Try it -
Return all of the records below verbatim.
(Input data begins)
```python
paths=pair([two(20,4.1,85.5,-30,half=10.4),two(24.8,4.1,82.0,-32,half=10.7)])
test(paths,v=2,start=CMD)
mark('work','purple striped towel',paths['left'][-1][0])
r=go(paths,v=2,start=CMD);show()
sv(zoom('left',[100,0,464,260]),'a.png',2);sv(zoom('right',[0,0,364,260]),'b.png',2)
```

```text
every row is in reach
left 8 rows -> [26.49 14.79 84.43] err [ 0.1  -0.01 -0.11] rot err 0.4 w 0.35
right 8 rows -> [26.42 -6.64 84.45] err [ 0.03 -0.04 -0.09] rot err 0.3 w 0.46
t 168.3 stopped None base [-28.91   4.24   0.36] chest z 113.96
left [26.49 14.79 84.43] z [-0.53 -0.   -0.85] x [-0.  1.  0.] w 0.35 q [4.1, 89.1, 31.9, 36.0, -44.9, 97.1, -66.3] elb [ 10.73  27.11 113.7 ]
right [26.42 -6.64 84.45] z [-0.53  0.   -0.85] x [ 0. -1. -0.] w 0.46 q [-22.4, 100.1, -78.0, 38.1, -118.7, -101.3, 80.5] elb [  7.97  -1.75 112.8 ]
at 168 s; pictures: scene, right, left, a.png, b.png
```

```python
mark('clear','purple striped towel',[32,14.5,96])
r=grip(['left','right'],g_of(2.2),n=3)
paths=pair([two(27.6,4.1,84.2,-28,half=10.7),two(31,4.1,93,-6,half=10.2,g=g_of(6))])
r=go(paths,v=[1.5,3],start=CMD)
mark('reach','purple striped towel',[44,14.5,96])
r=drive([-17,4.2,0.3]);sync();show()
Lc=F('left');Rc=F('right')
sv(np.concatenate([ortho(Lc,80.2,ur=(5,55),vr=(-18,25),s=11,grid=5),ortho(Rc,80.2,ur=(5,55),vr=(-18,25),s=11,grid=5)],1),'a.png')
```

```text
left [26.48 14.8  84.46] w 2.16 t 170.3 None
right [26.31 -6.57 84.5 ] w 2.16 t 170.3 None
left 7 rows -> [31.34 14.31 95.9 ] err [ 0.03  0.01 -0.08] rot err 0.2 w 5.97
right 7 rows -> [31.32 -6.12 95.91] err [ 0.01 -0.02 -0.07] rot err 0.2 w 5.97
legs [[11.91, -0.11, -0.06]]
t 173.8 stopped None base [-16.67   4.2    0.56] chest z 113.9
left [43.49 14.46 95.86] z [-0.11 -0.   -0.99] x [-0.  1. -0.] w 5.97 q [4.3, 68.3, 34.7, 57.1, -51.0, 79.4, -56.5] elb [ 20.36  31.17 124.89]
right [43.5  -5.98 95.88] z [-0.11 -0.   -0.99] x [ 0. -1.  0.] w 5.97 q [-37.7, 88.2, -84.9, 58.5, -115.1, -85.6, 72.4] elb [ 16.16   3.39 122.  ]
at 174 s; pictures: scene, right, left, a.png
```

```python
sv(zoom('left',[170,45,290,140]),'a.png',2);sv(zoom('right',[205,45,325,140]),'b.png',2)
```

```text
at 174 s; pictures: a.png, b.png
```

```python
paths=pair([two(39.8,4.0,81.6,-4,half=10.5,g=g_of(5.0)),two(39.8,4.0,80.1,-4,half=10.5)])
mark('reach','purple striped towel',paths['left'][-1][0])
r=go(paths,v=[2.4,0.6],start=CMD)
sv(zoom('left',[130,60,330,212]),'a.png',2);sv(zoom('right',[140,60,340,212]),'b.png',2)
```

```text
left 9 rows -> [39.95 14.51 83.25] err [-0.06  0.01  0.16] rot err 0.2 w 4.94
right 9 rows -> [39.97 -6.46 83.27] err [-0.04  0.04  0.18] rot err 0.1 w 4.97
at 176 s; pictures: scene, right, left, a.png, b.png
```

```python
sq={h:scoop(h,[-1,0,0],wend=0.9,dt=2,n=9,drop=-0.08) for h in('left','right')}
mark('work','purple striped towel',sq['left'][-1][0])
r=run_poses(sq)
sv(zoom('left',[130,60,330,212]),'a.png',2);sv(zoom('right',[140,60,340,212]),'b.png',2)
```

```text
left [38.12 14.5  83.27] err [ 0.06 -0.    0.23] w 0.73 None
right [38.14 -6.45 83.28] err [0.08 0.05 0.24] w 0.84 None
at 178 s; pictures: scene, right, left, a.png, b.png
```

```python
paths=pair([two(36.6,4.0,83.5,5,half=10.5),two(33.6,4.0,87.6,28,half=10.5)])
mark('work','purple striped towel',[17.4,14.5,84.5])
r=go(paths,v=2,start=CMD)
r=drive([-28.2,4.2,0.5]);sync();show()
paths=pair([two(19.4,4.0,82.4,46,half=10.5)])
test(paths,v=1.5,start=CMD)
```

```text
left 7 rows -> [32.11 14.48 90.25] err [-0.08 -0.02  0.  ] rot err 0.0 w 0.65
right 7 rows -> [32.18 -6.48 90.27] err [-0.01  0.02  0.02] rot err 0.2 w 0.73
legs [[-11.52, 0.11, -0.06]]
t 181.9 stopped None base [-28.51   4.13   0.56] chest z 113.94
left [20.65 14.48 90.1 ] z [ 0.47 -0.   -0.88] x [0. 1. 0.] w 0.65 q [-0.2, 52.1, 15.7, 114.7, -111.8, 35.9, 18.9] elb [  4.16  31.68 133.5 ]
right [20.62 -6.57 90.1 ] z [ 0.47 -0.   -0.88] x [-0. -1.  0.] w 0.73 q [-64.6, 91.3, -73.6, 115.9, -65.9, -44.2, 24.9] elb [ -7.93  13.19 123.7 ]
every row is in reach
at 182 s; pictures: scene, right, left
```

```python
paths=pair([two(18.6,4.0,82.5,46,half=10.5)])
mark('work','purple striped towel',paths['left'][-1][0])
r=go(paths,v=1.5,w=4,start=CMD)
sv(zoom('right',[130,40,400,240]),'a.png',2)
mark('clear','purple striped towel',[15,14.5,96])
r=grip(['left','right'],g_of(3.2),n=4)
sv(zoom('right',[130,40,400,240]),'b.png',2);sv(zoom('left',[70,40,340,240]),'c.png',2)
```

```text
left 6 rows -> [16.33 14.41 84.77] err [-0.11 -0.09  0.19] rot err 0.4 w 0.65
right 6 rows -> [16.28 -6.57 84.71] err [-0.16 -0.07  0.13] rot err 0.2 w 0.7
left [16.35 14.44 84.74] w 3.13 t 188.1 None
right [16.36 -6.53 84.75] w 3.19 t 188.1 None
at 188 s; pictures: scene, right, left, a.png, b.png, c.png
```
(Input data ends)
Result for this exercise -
```python
paths=pair([two(20,4.1,85.5,-30,half=10.4),two(24.8,4.1,82.0,-32,half=10.7)])
test(paths,v=2,start=CMD)
mark('work','purple striped towel',paths['left'][-1][0])
r=go(paths,v=2,start=CMD);show()
sv(zoom('left',[100,0,464,260]),'a.png',2);sv(zoom('right',[0,0,364,260]),'b.png',2)
```

```text
every row is in reach
left 8 rows -> [26.49 14.79 84.43] err [ 0.1  -0.01 -0.11] rot err 0.4 w 0.35
right 8 rows -> [26.42 -6.64 84.45] err [ 0.03 -0.04 -0.09] rot err 0.3 w 0.46
t 168.3 stopped None base [-28.91   4.24   0.36] chest z 113.96
left [26.49 14.79 84.43] z [-0.53 -0.   -0.85] x [-0.  1.  0.] w 0.35 q [4.1, 89.1, 31.9, 36.0, -44.9, 97.1, -66.3] elb [ 10.73  27.11 113.7 ]
right [26.42 -6.64 84.45] z [-0.53  0.   -0.85] x [ 0. -1. -0.] w 0.46 q [-22.4, 100.1, -78.0, 38.1, -118.7, -101.3, 80.5] elb [  7.97  -1.75 112.8 ]
at 168 s; pictures: scene, right, left, a.png, b.png
```

```python
mark('clear','purple striped towel',[32,14.5,96])
r=grip(['left','right'],g_of(2.2),n=3)
paths=pair([two(27.6,4.1,84.2,-28,half=10.7),two(31,4.1,93,-6,half=10.2,g=g_of(6))])
r=go(paths,v=[1.5,3],start=CMD)
mark('reach','purple striped towel',[44,14.5,96])
r=drive([-17,4.2,0.3]);sync();show()
Lc=F('left');Rc=F('right')
sv(np.concatenate([ortho(Lc,80.2,ur=(5,55),vr=(-18,25),s=11,grid=5),ortho(Rc,80.2,ur=(5,55),vr=(-18,25),s=11,grid=5)],1),'a.png')
```

```text
left [26.48 14.8  84.46] w 2.16 t 170.3 None
right [26.31 -6.57 84.5 ] w 2.16 t 170.3 None
left 7 rows -> [31.34 14.31 95.9 ] err [ 0.03  0.01 -0.08] rot err 0.2 w 5.97
right 7 rows -> [31.32 -6.12 95.91] err [ 0.01 -0.02 -0.07] rot err 0.2 w 5.97
legs [[11.91, -0.11, -0.06]]
t 173.8 stopped None base [-16.67   4.2    0.56] chest z 113.9
left [43.49 14.46 95.86] z [-0.11 -0.   -0.99] x [-0.  1. -0.] w 5.97 q [4.3, 68.3, 34.7, 57.1, -51.0, 79.4, -56.5] elb [ 20.36  31.17 124.89]
right [43.5  -5.98 95.88] z [-0.11 -0.   -0.99] x [ 0. -1.  0.] w 5.97 q [-37.7, 88.2, -84.9, 58.5, -115.1, -85.6, 72.4] elb [ 16.16   3.39 122.  ]
at 174 s; pictures: scene, right, left, a.png
```

```python
sv(zoom('left',[170,45,290,140]),'a.png',2);sv(zoom('right',[205,45,325,140]),'b.png',2)
```

```text
at 174 s; pictures: a.png, b.png
```

```python
paths=pair([two(39.8,4.0,81.6,-4,half=10.5,g=g_of(5.0)),two(39.8,4.0,80.1,-4,half=10.5)])
mark('reach','purple striped towel',paths['left'][-1][0])
r=go(paths,v=[2.4,0.6],start=CMD)
sv(zoom('left',[130,60,330,212]),'a.png',2);sv(zoom('right',[140,60,340,212]),'b.png',2)
```

```text
left 9 rows -> [39.95 14.51 83.25] err [-0.06  0.01  0.16] rot err 0.2 w 4.94
right 9 rows -> [39.97 -6.46 83.27] err [-0.04  0.04  0.18] rot err 0.1 w 4.97
at 176 s; pictures: scene, right, left, a.png, b.png
```

```python
sq={h:scoop(h,[-1,0,0],wend=0.9,dt=2,n=9,drop=-0.08) for h in('left','right')}
mark('work','purple striped towel',sq['left'][-1][0])
r=run_poses(sq)
sv(zoom('left',[130,60,330,212]),'a.png',2);sv(zoom('right',[140,60,340,212]),'b.png',2)
```

```text
left [38.12 14.5  83.27] err [ 0.06 -0.    0.23] w 0.73 None
right [38.14 -6.45 83.28] err [0.08 0.05 0.24] w 0.84 None
at 178 s; pictures: scene, right, left, a.png, b.png
```

```python
paths=pair([two(36.6,4.0,83.5,5,half=10.5),two(33.6,4.0,87.6,28,half=10.5)])
mark('work','purple striped towel',[17.4,14.5,84.5])
r=go(paths,v=2,start=CMD)
r=drive([-28.2,4.2,0.5]);sync();show()
paths=pair([two(19.4,4.0,82.4,46,half=10.5)])
test(paths,v=1.5,start=CMD)
```

```text
left 7 rows -> [32.11 14.48 90.25] err [-0.08 -0.02  0.  ] rot err 0.0 w 0.65
right 7 rows -> [32.18 -6.48 90.27] err [-0.01  0.02  0.02] rot err 0.2 w 0.73
legs [[-11.52, 0.11, -0.06]]
t 181.9 stopped None base [-28.51   4.13   0.56] chest z 113.94
left [20.65 14.48 90.1 ] z [ 0.47 -0.   -0.88] x [0. 1. 0.] w 0.65 q [-0.2, 52.1, 15.7, 114.7, -111.8, 35.9, 18.9] elb [  4.16  31.68 133.5 ]
right [20.62 -6.57 90.1 ] z [ 0.47 -0.   -0.88] x [-0. -1.  0.] w 0.73 q [-64.6, 91.3, -73.6, 115.9, -65.9, -44.2, 24.9] elb [ -7.93  13.19 123.7 ]
every row is in reach
at 182 s; pictures: scene, right, left
```

```python
paths=pair([two(18.6,4.0,82.5,46,half=10.5)])
mark('work','purple striped towel',paths['left'][-1][0])
r=go(paths,v=1.5,w=4,start=CMD)
sv(zoom('right',[130,40,400,240]),'a.png',2)
mark('clear','purple striped towel',[15,14.5,96])
r=grip(['left','right'],g_of(3.2),n=4)
sv(zoom('right',[130,40,400,240]),'b.png',2);sv(zoom('left',[70,40,340,240]),'c.png',2)
```

```text
left 6 rows -> [16.33 14.41 84.77] err [-0.11 -0.09  0.19] rot err 0.4 w 0.65
right 6 rows -> [16.28 -6.57 84.71] err [-0.16 -0.07  0.13] rot err 0.2 w 0.7
left [16.35 14.44 84.74] w 3.13 t 188.1 None
right [16.36 -6.53 84.75] w 3.19 t 188.1 None
at 188 s; pictures: scene, right, left, a.png, b.png, c.png
```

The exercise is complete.